放送研究と調査(月報) - 目次

各国の「放送界の動き」に関する情報を掲載しています。

放送界の動き

英HomeChoice,イタリア通信事業者Tiscaliに吸収合併

イタリアのインターネット・プロバイダーのTiscaliは8月12日,イギリスのビデオ・オン・デマンド・サービスの先駆者であるHomeChoice の親会社Video Network Internationalとの間で,Tiscali UK の下で,両社によるイギリス国内のブロードバンド・サービスの統合に合意したことを明らかにした。HomeChoiceは1990年代半ばからロンドンを中心にBT の電話回線を利用して,テレビやビデオを提供するブロードバンド・サービスを実施してきたが,加入件数は4万5,000にとどまっている。Tiscali UKはこの事業を引き継ぎ,英国内および欧州各地で,固定電話・インターネット・テレビのトリプルプレー・サービスの展開を目指している。

フランス版CNNのFrance 24,12月から放送へ

フランスで具体化が進んでいる新しい国際ニュースチャンネルは,Eutelsatの衛星で12月から放送されることになった。新チャンネルは6月に正式名称を「France 24(F24)」と決定し,7月には放送開始に必要な協約も規制機関のCSAと締結していた。HOT BIRD 衛星などを運用するEutelsatは8月31 日,France 24はHOT BIRD 7A,ATLANTIC BIRD 2,EUROBIRD 1の3衛星で12月から放送されることに決定したと発表した。これら3機の衛星により,ヨーロッパ,中近東,北アフリカをカバーする。また,France 24は米東海岸のワシントン,ニューヨークでも,国連本部やホテルなどに向けて放送される。その後,北米・アジア・南米にも放送範囲が拡大される予定。当初はフランス語のチャンネルと英語主体のチャンネルで開始されるが,3番目のアラビア語主体のチャンネルも,2007年7月以降に放送が開始されることになっている。

独公共放送に「社会統合チャンネル」設置案

ドイツ各州の放送政策の相互調整事務を担当するラインラント・プファルツ州が,公共放送ARD とZDFに対し,ドイツ国内の社会統合に寄与する専門チャンネルの設置案について意見を提出するよう求めていたことが,8月12日明らかになった。この案は,ブレーメン州首相が6月に開かれた州首相会議に提出したもので,人口の約9%を占める外国人や移民的背景をもつ人々と社会全体のコミュニケーションを深めるような番組をARD とZDF が共同で制作することが提案されている。これは,すでに成功している独仏共同チャンネルArteなどを模範としているもの。当面はPhoenixなど既存の専門チャンネルの放送枠に番組を提供し,中期的に独立したデジタルチャンネルとすることが提案されている。年内には公共放送側から回答が出るものと見られている

オーストリア放送協会ORF,次期会長選出

公共放送ORFの次期会長に,1998年から経理担当役員を務めていたアレクザンダー・ヴラーベッツ氏(46)が,2001年から現職にあるモニカ・リントナー氏(61)を破って8月17日選出された。
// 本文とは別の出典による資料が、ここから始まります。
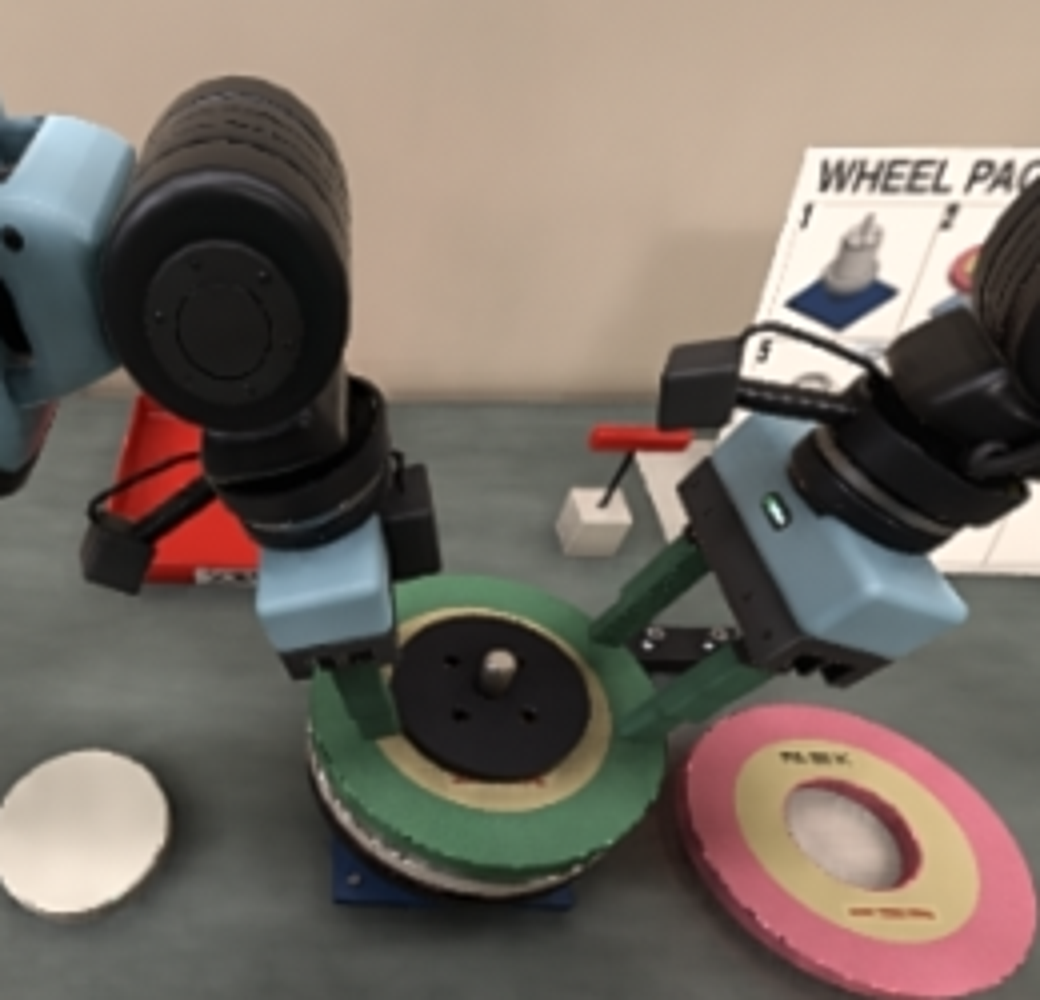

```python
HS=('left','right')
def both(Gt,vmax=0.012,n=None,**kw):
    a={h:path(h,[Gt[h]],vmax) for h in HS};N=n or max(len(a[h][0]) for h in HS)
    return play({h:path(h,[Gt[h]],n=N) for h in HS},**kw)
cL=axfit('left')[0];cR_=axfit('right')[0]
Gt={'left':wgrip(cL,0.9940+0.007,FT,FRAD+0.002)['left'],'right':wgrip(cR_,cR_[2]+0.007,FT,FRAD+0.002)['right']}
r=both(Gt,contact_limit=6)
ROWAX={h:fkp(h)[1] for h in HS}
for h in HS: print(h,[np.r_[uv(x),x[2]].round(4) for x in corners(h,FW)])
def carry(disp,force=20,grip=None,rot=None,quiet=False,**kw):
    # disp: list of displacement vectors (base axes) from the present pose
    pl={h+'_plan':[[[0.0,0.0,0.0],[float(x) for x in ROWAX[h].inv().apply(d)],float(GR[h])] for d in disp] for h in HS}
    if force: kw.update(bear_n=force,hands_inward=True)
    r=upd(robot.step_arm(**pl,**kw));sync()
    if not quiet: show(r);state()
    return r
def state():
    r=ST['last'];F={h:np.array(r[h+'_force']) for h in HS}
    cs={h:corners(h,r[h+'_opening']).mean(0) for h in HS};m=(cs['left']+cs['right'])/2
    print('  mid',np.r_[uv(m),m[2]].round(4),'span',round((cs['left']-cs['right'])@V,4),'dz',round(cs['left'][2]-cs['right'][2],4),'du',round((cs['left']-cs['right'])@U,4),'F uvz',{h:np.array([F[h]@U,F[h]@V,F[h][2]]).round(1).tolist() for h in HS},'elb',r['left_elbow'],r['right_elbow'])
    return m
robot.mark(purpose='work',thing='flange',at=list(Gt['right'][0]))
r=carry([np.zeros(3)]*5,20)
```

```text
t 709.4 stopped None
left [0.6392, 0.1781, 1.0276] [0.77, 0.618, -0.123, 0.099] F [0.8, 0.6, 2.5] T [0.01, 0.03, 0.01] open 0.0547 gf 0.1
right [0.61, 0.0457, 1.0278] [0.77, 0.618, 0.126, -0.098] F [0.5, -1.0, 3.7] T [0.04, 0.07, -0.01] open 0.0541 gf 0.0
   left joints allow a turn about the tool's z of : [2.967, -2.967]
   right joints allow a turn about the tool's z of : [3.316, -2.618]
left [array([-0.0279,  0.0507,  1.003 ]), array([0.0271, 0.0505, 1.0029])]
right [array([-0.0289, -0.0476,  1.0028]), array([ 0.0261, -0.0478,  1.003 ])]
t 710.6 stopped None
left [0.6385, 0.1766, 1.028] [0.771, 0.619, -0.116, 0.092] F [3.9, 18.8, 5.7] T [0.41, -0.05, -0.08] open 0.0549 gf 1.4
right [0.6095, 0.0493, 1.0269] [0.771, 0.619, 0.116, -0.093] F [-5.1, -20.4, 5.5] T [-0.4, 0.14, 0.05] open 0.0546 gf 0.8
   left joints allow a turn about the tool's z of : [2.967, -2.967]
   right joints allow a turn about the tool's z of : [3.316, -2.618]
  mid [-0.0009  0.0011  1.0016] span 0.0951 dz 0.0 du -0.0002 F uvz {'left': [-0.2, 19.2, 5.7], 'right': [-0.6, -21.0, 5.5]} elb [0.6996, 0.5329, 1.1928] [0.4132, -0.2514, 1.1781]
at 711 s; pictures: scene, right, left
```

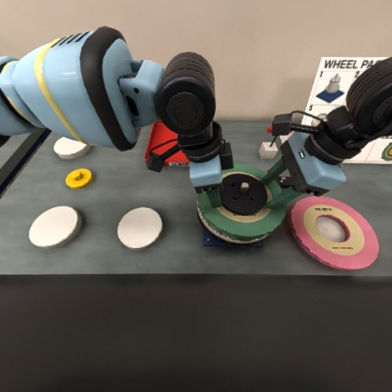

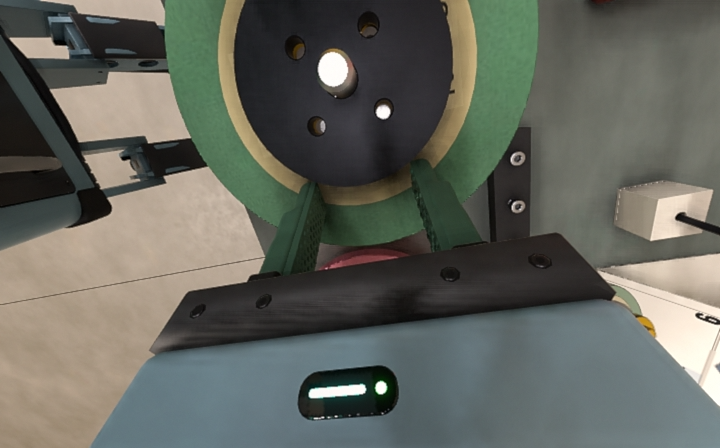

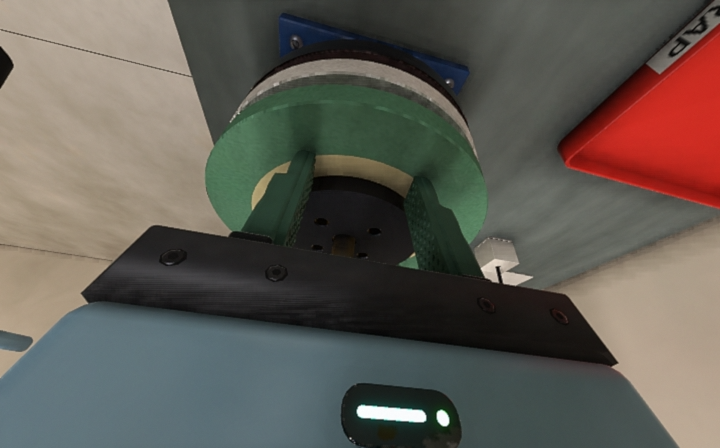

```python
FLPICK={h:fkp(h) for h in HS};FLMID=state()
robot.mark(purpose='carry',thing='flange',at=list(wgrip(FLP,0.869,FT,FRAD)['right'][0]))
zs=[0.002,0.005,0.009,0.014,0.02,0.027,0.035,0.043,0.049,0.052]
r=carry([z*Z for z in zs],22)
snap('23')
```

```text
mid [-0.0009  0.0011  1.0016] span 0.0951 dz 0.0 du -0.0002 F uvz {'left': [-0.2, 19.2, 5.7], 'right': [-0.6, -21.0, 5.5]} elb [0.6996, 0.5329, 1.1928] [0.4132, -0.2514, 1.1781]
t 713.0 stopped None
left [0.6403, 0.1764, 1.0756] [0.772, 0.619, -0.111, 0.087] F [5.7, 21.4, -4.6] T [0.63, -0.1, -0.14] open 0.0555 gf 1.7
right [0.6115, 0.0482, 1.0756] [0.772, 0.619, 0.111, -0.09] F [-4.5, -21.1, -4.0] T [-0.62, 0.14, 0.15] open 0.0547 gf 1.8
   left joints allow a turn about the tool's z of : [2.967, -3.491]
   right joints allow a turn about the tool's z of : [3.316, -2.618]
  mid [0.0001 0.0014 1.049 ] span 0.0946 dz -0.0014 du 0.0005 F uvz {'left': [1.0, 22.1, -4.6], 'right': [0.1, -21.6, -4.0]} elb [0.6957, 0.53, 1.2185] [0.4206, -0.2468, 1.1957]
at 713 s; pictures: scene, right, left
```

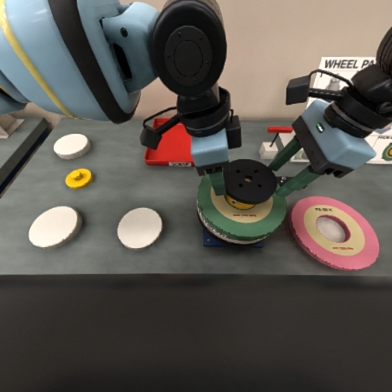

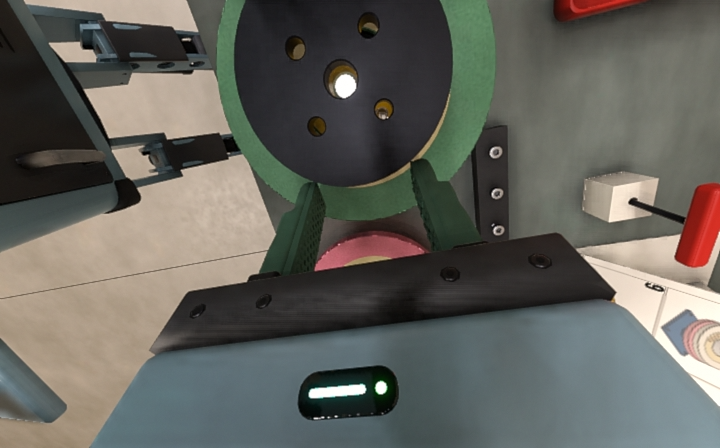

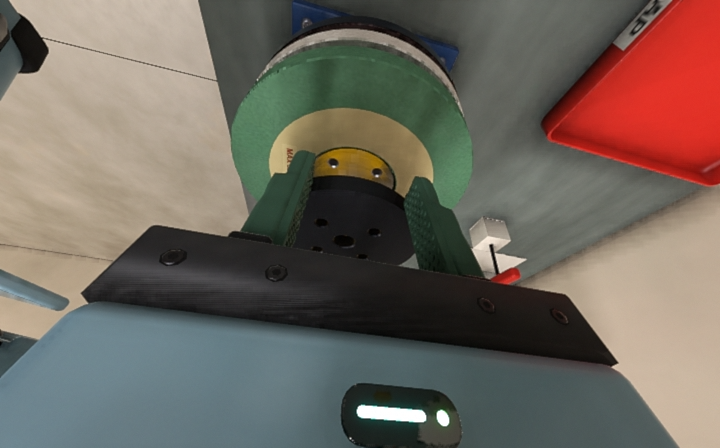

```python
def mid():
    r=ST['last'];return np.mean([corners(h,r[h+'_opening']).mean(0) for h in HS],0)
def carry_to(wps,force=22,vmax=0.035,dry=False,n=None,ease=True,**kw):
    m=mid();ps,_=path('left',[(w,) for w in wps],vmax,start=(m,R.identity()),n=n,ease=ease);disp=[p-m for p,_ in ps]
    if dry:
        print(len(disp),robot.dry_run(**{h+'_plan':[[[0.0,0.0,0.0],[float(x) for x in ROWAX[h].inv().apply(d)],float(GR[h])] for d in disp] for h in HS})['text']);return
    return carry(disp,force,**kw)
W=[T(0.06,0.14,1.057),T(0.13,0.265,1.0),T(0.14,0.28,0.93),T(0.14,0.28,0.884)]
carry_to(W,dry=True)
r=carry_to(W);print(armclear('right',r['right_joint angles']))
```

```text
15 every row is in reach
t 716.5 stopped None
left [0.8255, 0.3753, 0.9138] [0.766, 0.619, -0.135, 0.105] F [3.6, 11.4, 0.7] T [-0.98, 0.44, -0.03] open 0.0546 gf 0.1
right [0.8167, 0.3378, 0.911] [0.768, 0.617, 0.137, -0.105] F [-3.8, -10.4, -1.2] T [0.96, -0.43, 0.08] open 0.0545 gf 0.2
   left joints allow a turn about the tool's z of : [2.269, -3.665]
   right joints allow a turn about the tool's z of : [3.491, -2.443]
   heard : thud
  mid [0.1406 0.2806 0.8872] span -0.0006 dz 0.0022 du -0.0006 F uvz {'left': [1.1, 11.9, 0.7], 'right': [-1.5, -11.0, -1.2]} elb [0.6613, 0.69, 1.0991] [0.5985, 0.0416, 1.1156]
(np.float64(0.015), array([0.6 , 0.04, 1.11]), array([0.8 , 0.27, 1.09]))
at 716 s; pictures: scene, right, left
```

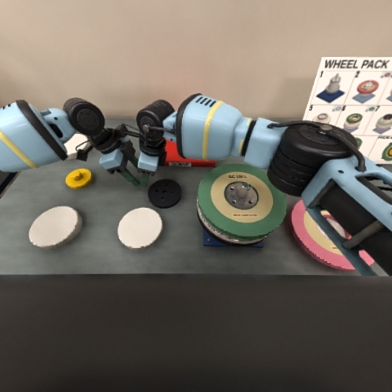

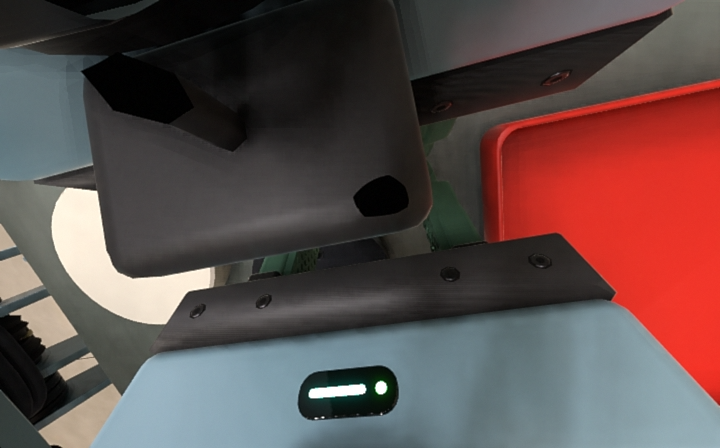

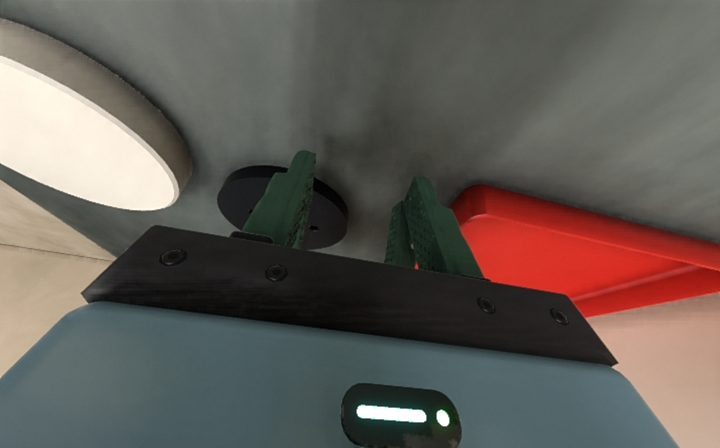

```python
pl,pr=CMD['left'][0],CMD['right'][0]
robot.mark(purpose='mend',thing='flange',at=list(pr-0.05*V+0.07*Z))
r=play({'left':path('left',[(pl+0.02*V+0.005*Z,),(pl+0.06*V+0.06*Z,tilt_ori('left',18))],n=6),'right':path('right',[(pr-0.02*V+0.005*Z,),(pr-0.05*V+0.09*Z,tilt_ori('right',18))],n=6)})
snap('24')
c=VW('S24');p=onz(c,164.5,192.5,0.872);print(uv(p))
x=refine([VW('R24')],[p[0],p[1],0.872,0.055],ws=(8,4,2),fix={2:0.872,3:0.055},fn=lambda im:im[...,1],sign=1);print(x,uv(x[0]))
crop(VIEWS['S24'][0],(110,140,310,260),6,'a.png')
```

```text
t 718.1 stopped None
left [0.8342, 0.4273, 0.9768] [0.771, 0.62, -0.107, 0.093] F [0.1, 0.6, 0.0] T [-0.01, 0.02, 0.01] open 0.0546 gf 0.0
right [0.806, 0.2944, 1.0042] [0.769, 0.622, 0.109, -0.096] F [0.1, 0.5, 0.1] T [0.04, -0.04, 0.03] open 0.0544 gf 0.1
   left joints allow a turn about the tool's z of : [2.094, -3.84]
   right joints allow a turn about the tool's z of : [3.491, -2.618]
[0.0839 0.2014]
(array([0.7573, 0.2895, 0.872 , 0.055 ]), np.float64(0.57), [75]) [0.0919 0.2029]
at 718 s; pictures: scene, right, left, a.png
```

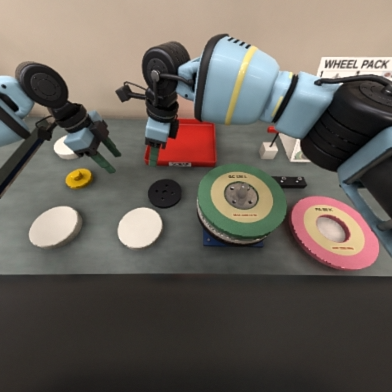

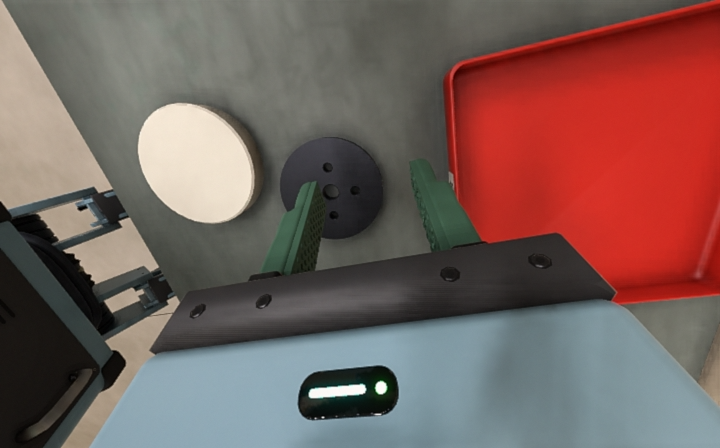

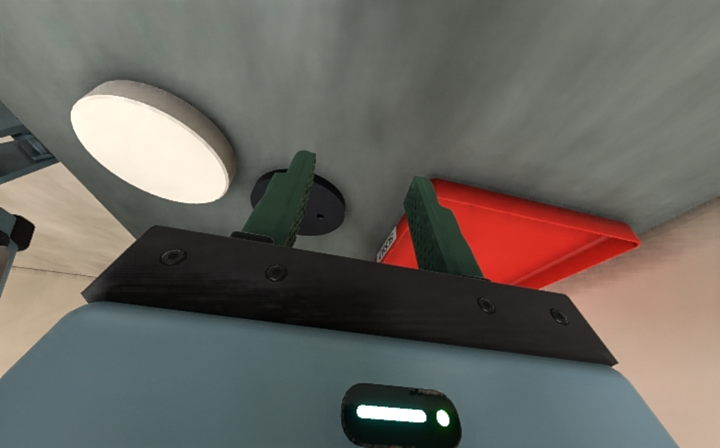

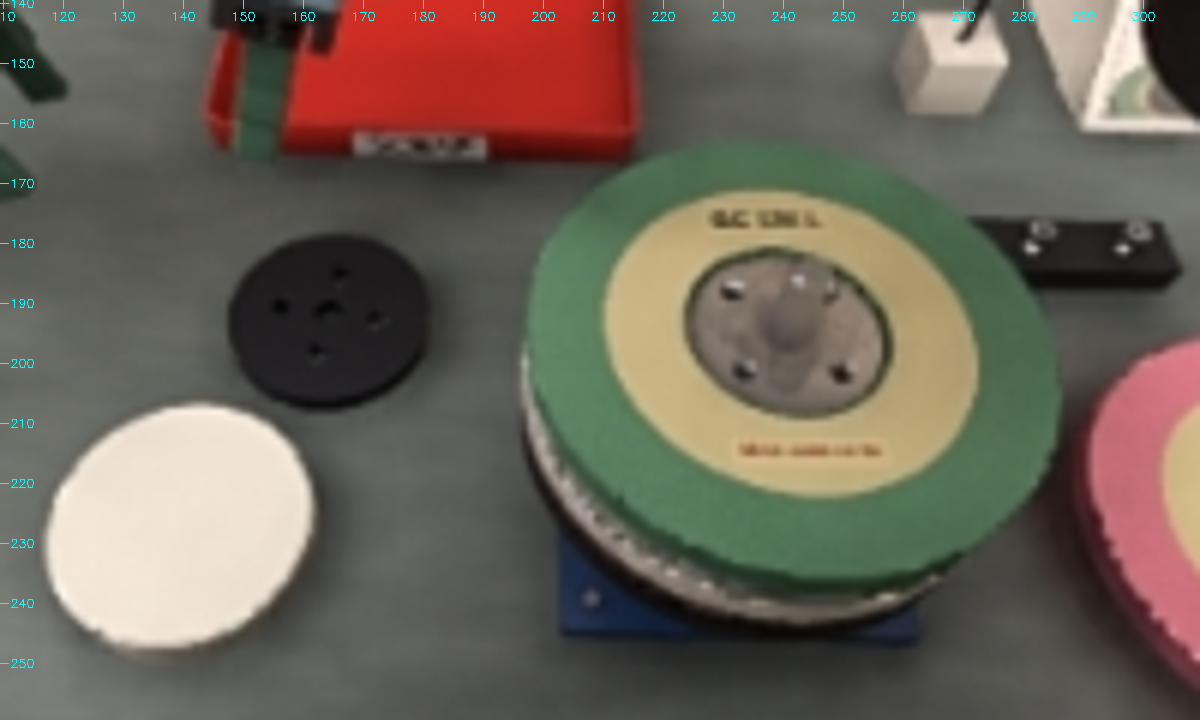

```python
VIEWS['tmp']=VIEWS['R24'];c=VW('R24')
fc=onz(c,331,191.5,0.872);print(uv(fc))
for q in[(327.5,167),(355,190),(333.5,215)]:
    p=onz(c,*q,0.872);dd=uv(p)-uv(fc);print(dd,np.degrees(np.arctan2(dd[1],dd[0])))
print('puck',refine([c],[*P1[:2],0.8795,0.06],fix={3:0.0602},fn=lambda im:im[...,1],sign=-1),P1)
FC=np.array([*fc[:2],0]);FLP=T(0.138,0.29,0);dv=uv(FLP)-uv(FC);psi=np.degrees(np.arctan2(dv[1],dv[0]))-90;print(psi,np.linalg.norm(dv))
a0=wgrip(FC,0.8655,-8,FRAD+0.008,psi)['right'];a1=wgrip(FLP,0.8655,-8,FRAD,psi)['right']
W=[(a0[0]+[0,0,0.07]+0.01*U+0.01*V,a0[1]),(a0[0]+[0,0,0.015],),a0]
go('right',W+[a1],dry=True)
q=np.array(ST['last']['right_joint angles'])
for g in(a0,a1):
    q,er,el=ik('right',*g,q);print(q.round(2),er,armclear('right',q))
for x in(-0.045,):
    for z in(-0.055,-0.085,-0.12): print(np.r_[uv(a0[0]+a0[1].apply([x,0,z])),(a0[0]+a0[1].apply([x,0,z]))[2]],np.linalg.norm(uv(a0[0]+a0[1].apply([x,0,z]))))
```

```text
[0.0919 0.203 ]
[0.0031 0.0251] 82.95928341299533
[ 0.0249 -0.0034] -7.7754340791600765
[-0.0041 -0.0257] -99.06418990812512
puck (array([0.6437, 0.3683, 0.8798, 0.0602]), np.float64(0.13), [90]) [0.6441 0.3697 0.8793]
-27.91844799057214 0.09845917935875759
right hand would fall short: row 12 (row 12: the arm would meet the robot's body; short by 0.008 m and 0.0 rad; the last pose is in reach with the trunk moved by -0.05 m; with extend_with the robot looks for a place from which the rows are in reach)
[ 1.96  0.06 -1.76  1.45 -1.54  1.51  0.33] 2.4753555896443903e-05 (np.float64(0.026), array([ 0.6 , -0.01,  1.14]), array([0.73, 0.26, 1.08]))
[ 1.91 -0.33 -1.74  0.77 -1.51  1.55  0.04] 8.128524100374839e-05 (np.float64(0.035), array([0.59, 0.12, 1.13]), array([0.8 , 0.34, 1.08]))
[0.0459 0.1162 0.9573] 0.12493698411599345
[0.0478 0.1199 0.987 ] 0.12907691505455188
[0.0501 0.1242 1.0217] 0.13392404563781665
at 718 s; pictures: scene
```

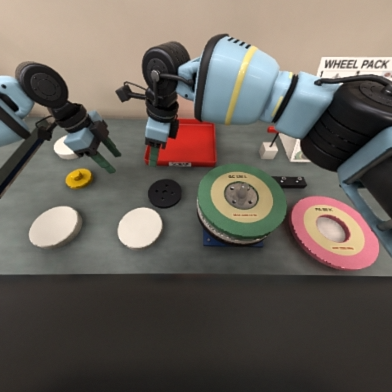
選挙はORF財団評議会メンバー35人による投票で行われ,ヴラーベッツ氏は過半数の20票を獲得した。政権与党オーストリア国民党寄りのリントナー氏に対しては,政府によるORFの番組編成への影響力行使を容認しているとして,今年5月以来ORF内外から強い批判の声が上がっていた。次期会長の任期は2007年1月から5年間。

伊通信省,デジタル移行実行委員会を設立

イタリアの放送と通信を所管する通信省は,8月4日付省令で地上デジタル放送移行のための実行委員会「Italia Digitale」を設立した。同委員会は通信省主導で,2012年の完全移行の確実な実行と移行過程の監督・調整業務を任務とし,規制監督機関 AGCOM,地上デジタル推進協会DGTVi,全国と地方の事業者や消費者団体の代表などが参加する。従来のDGTViと異なり,衛星有料放送Sky Italiaなど地上放送以外のデジタル事業者も新たに参加する。これまで全国レベルの完全移行期限については,当初2001年第66号法で2006年末と定めていたが,ベルルスコーニ前政権下では昨年末に政令を出して2008年末へ延期,今年7月には通信省が「欧州レベルの2012年頃に合わせるのが現実的」として大幅に延期する考えを示していた。